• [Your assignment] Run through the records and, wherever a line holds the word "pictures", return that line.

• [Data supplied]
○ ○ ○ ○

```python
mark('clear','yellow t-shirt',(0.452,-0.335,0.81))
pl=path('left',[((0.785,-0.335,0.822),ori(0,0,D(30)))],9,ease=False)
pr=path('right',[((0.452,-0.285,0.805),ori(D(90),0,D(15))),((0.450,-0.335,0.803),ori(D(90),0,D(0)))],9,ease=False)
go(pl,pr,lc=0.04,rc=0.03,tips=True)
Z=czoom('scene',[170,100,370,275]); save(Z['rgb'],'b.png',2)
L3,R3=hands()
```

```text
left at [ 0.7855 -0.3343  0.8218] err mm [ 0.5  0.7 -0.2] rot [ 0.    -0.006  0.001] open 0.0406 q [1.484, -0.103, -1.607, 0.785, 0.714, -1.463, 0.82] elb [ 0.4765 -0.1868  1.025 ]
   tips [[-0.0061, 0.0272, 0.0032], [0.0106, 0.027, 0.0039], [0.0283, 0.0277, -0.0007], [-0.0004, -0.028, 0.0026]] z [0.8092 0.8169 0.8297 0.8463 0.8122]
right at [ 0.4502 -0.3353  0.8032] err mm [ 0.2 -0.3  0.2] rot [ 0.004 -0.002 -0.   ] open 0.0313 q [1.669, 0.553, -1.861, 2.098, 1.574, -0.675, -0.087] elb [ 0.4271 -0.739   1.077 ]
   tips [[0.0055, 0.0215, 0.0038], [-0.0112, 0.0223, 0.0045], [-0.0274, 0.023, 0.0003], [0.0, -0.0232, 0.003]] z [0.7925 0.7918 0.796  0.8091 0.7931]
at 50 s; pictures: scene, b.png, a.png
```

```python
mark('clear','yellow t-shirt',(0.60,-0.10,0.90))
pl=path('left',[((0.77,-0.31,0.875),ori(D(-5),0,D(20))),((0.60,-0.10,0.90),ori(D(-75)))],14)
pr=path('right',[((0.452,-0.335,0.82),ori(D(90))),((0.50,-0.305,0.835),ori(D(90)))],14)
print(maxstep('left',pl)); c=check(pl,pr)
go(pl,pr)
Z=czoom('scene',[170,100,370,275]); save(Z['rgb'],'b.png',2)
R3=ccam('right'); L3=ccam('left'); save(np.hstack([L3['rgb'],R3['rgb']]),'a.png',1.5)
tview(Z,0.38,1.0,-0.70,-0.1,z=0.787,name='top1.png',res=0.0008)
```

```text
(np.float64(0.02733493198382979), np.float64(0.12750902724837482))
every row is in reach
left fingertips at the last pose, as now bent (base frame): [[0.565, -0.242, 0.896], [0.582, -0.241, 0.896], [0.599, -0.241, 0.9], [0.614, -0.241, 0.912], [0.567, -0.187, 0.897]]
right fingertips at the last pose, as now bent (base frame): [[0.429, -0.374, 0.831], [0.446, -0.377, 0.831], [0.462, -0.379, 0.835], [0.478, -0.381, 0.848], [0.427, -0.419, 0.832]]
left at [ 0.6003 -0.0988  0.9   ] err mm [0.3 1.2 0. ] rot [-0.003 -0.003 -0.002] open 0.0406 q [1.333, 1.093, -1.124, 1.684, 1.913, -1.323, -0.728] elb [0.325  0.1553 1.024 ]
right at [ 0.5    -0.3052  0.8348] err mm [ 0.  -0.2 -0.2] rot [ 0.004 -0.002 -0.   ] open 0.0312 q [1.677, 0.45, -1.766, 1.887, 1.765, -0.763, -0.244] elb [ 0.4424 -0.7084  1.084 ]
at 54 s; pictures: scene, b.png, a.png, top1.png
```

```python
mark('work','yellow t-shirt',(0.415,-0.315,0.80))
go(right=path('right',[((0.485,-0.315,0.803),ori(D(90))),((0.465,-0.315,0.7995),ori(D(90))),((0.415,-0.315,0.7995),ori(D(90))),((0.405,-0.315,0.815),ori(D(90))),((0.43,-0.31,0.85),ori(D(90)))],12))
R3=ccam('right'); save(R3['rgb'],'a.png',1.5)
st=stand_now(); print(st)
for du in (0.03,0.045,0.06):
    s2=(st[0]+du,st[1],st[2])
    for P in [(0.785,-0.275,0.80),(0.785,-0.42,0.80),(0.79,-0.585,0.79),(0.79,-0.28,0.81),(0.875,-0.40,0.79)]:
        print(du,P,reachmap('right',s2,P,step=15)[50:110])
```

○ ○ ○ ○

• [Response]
at 50 s; pictures: scene, b.png, a.png
at 54 s; pictures: scene, b.png, a.png, top1.png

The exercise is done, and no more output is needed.